Но попытки их не увенчались успехом. Подстрекаемый ли другими или из личного упрямства, Мартынов не уступал. Его тешила роль непреклонного; он даже повеселел и не раз подсмеивался над “путешествующим противником своим”. Пришлось предоставить дуэли осуществиться. Но все же никто из участвующих не верил в ее серьезность, в убеждении, что противники, обменявшись выстрелами, помирятся, и все закончится веселою пирушкой. Сам Лермонтов говорил, что у него рука не поднимется на Мартынова и что он выстрелит в воздух.


Дуэль Лермонтова с Мартыновым

15 июля было назначено днем для поединка. Дали знать Лермонтову в Железноводске. Ему приходилось ехать через немецкую колонию Каррас. Там должны были встретить его товарищи. Местом же дуэли выбрали подножие Машука на половине дороги между колонией и Пятигорском. Некоторые надеялись, что в Каррасе удастся помирить противников. Поэтому Лермонтов должен был там обедать; привезли туда и Мартынова. Противники раскланялись, но вместо слов примирения Мартынов напомнил о том, что пора бы дать ему удовлетворение, на что Лермонтов выразил всегдашнюю свою готовность. Около шести часов прибыли на место поединка. Оставив лошадей у проводника, Лермонтов со своими секундантами (секундантами были Столыпин, Глебов, Трубецкой и Васильчиков, но с которой из сторон кто из них был, осталось невыясненным) пошел вверх, к полянке между двумя кустами. Мартынов был уже там. Докторов не было, так как дуэли не придавали серьезного значения, не было даже приготовлено экипажа на случай, если кто-нибудь будет ранен.

Мартынов стоял мрачный, со злым выражением лица. Столыпин обратил на это внимание Лермонтова, который только пожал плечами. На губах его показалась презрительная усмешка. Кто-то из секундантов воткнул в землю шашку, сказав: “Вот барьер”. Глебов бросил фуражку в десяти шагах от шашки, но длинноногий Столыпин, делая большие шаги, увеличил пространство. “Я помню, – говорил князь Васильчиков, – как он ногою отбросил шапку, и она откатилась еще на некоторое расстояние. От крайних пунктов барьера Столыпин отмерил еще по 10 шагов, и противников развели по краям. Заряженные в это время пистолеты были вручены им. Они должны были сходиться по команде: “Сходись!” Особенного права на первый выстрел по условию никому не было дано. Каждый мог стрелять, стоя на месте или подойдя к барьеру, или на ходу, но непременно между командами: два и три. Противников поставили на скате, около двух кустов: Лермонтова лицом к Бештау, следовательно, выше; Мартынова ниже, лицом к Машуку. Лермонтову приходилось целить вниз, Мартынову вверх, что давало последнему некоторое преимущество.
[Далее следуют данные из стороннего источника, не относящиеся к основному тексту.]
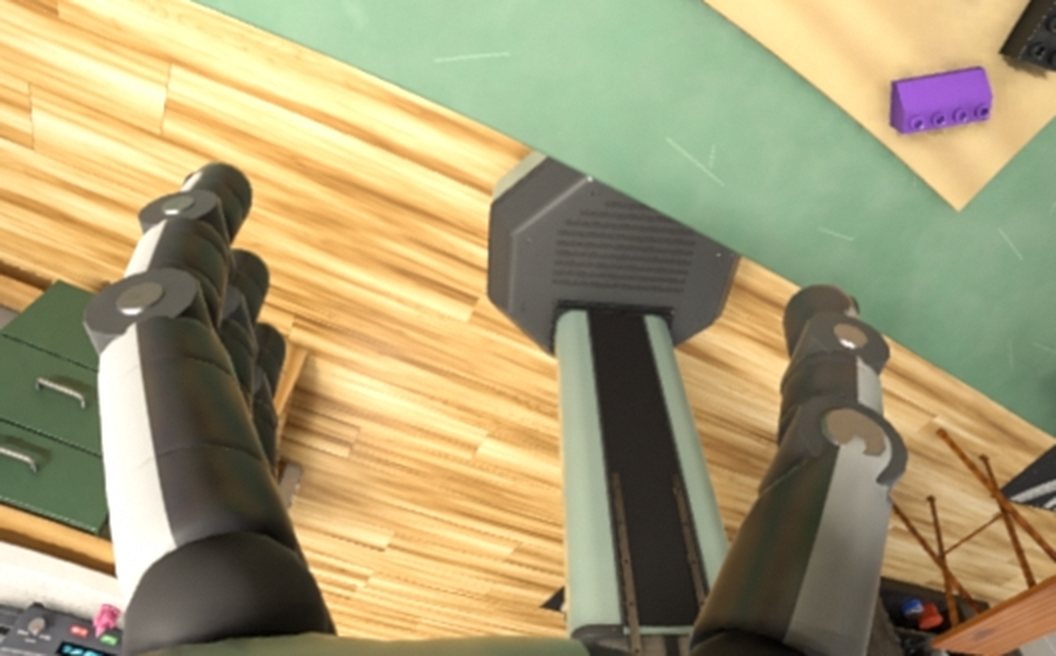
Командовал Глебов… “Сходись!” – крикнул он. Мартынов пошел быстрыми шагами к барьеру, тщательно наводя пистолет. Лермонтов остался неподвижен. Взведя курок, он поднял пистолет дулом вверх и, помня наставления Столыпина, заслонился рукой и локтем, “по всем правилам опытного дуэлиста”. “В эту минуту, – пишет князь Васильчиков, – я взглянул на него и никогда не забуду того спокойного, почти веселого выражения, которое играло на лице поэта перед дулом уже направленного на него пистолета”. Вероятно, вид торопливо шедшего и целившегося в него Мартынова вызвал в поэте новое ощущение. Лицо приняло презрительное выражение, и он, все не трогаясь с места, вытянул руку кверху, по-прежнему кверху же направляя дуло пистолета. “Раз… Два… Три!” – командовал между тем Глебов. Мартынов уже стоял у барьера. “Я отлично помню, – рассказывал далее князь Васильчиков, – как Мартынов повернул пистолет курком в сторону, что он называл “стрелять по-французски!” В это время Столыпин крикнул: “Стреляйте! или я разведу вас!”… Выстрел раздался, и Лермонтов упал как подкошенный, не успев даже схватиться за больное место, как это обыкновенно делают ушибленные или раненые.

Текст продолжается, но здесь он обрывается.